Example: Complete Manifest

AudioManifest(
    sounds: {
        // Collision sounds
        BrickDestroy: "impact_brick_shatter.ogg",
        MultiHitImpact: "impact_brick_thud.ogg",
        WallBounce: "impact_wall_bounce.ogg",
        PaddleHit: "impact_paddle_hit.ogg",

        // Paddle edge cases
        PaddleWallHit: "paddle_wall_collision.ogg",
        PaddleBrickHit: "paddle_brick_collision.ogg",

        // Level events
        LevelStart: "level_start_chime.ogg",
        LevelComplete: "level_complete_fanfare.ogg",

        // UI feedback
        UiBeep: "ui_error_beep.ogg",
    }
)

Best Practices

Audio File Creation

  • Keep files short: Sound effects should be 0.5-2 seconds for most impacts

  • Normalize volume: Aim for consistent loudness across all sound effects

  • Remove silence: Trim leading/trailing silence to ensure immediate playback

  • Avoid clipping: Keep peak levels below 0 dB to prevent distortion

  • Test in-game: Audio that sounds good in isolation may not fit gameplay context

File Organization

  • Use descriptive names: brick_heavy_impact.ogg is better than sound1.ogg

  • Group related sounds: Consider prefixes like impact_, ui_, level_

  • Keep file sizes small: Compress to ~128 kbps for most effects (good quality, small size)

  • Optimize for WASM: Total audio assets affect web build loading time

Manifest Maintenance

  • Keep alphabetical: Sort sound type keys for easy reference

  • Comment variations: Add notes if using different sounds for similar events

  • Version control: Track manifest changes to understand audio design evolution

Troubleshooting

Sound Not Playing

  1. Check filename: Ensure filename in manifest matches actual file (case-sensitive)

  2. Verify format: Confirm file is valid OGG Vorbis (use file command or media player)

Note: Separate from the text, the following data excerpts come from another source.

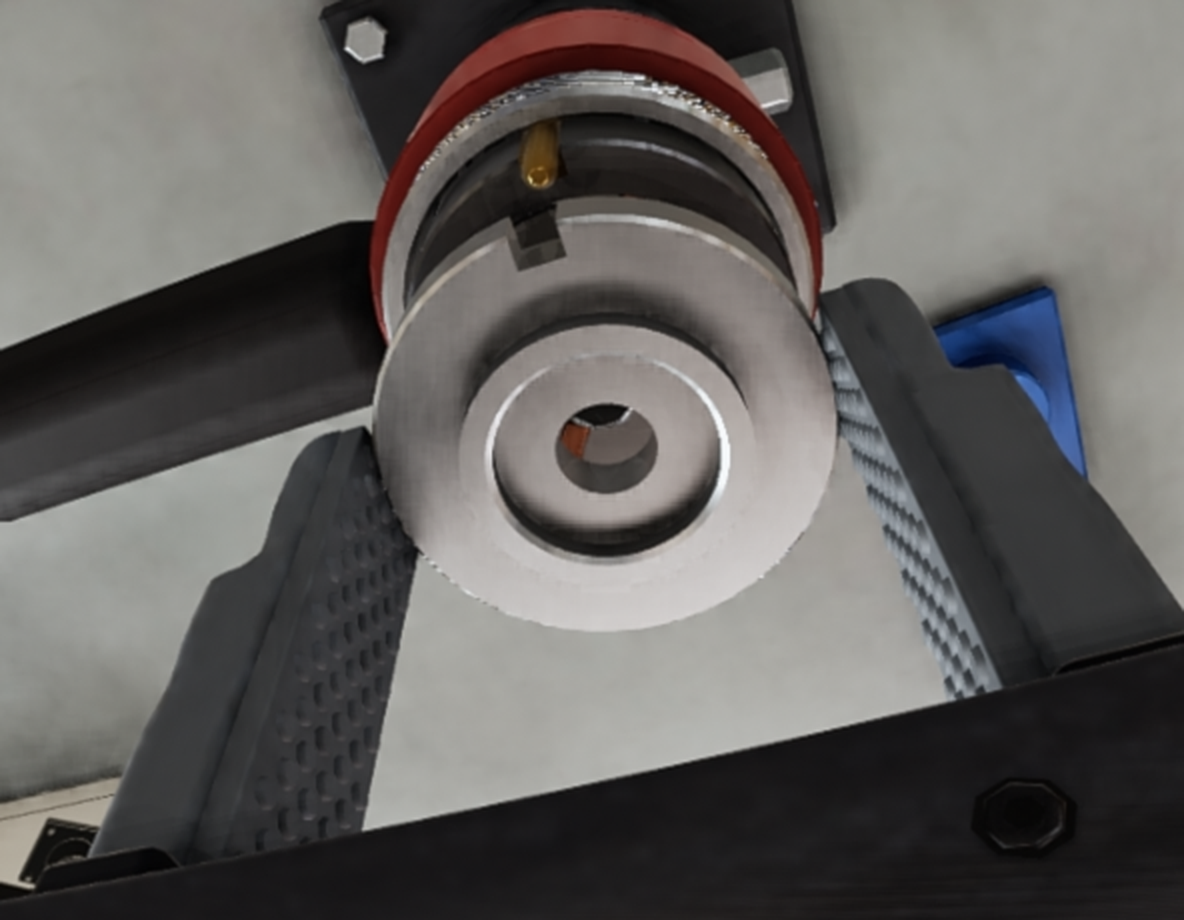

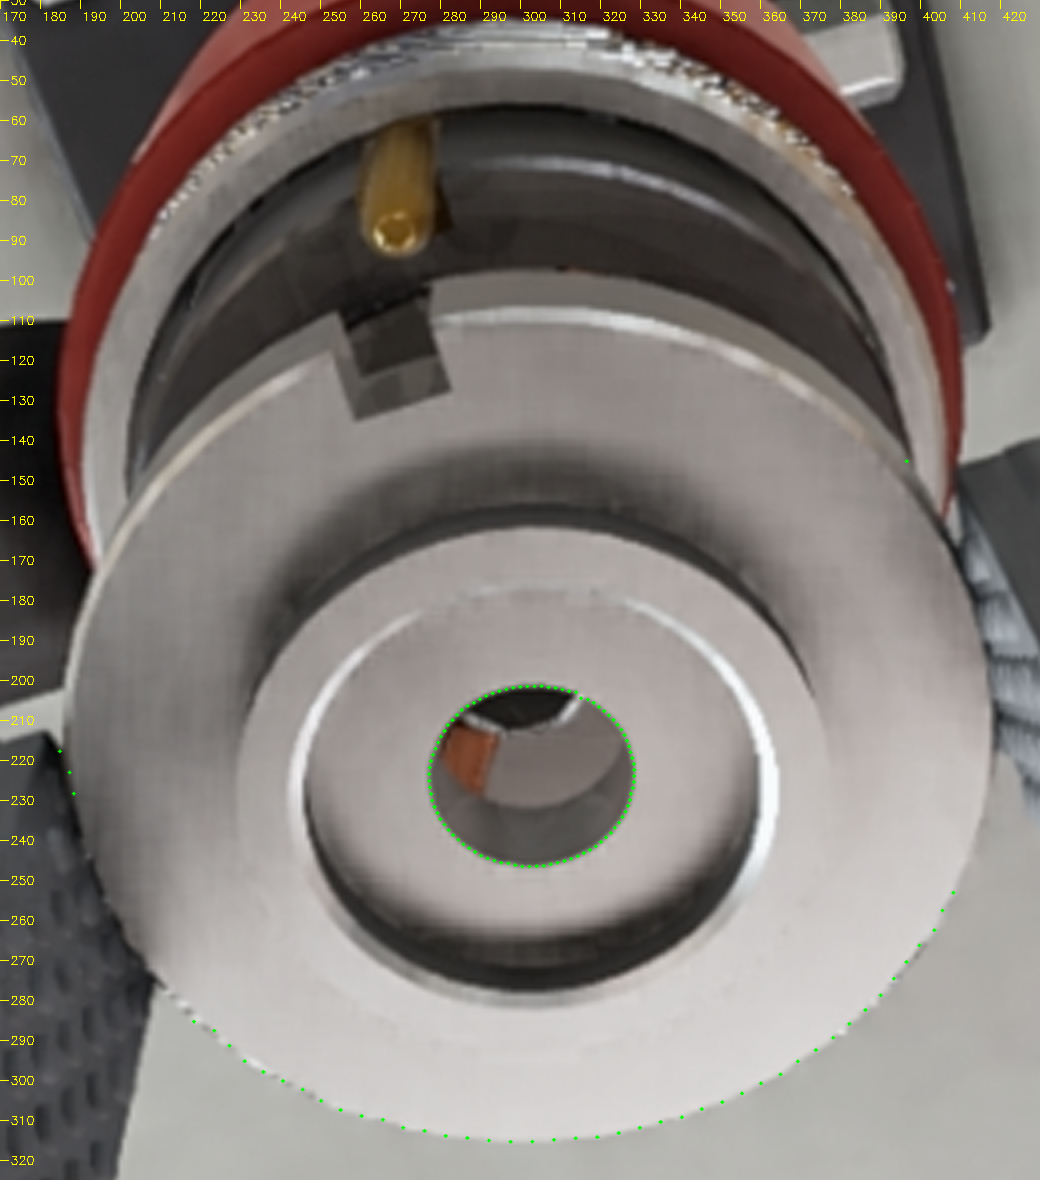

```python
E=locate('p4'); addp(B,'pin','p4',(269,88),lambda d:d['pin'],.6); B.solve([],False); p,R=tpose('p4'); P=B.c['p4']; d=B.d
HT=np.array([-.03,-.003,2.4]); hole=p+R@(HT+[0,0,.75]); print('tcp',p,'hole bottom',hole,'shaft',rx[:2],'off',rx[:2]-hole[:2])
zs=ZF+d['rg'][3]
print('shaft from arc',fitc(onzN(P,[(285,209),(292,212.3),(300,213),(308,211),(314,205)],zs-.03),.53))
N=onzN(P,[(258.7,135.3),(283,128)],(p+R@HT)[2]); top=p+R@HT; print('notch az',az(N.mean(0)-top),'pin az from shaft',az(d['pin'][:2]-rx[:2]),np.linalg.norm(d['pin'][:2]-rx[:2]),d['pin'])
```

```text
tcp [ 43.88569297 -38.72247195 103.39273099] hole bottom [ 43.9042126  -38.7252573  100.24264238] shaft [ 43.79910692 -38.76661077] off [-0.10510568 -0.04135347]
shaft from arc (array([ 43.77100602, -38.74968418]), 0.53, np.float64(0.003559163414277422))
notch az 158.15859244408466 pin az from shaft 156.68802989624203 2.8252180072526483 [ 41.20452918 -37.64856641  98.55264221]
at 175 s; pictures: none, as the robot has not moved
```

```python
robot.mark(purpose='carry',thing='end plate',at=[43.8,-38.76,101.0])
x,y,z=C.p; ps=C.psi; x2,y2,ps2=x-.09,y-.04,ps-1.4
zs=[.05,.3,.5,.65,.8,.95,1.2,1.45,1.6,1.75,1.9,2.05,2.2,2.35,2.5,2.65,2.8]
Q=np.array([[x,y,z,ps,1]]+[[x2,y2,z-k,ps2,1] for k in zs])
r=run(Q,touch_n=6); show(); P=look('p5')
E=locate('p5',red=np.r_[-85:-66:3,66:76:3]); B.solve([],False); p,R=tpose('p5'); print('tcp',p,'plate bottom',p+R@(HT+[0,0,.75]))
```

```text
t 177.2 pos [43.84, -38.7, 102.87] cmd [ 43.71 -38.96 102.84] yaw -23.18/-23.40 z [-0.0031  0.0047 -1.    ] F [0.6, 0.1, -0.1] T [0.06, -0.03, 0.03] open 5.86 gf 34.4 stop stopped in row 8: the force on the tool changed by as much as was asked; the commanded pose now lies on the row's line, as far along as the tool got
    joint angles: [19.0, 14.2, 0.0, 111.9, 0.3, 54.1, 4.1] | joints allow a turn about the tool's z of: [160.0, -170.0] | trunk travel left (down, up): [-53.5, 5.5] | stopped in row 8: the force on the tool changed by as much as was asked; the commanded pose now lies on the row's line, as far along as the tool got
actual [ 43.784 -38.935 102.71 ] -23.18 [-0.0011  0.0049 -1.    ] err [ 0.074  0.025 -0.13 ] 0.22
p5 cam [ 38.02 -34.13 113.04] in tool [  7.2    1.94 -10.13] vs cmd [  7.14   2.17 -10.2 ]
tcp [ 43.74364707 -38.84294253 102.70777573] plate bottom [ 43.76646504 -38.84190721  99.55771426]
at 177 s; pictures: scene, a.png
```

  3. Check logs: Look for asset loading warnings in console output

  4. Test file: Play the OGG file directly in a media player to confirm it works

  5. Verify trigger: Ensure the game event that should trigger the sound is actually occurring

Sound Plays But Is Wrong

  1. Check mapping: Verify correct sound is mapped to the event in manifest

  2. Test isolation: Temporarily map all sounds to one file to isolate the issue

  3. Volume check: Ensure audio file isn’t silent or too quiet

Manifest Parse Errors

  1. Check RON syntax: Ensure proper RON format (commas between entries, colon between key/value)

  2. Verify sound types: All keys must match exact SoundType enum variant names

  3. Check for typos: Sound type names are case-sensitive (BrickDestroy not brickdestroy)

  4. Look for duplicates: Each sound type can only appear once in the map

Common Errors

“File not found”: Filename in manifest doesn’t match actual file. Check spelling and case.

“Unsupported format”: File is not OGG Vorbis. Convert using ffmpeg or Audacity.

“Unknown sound type”: Key in manifest doesn’t match any SoundType enum variant. Check spelling and capitalization.

Audio Configuration

The game provides global audio configuration in config/audio.ron:

AudioConfig(
    master_volume: 1.0,      // Overall volume (0.0-1.0)
    effects_volume: 0.8,     // Sound effects volume multiplier
    music_volume: 0.6,       // Music volume multiplier (when implemented)
)

See config/audio.ron for current settings and documentation.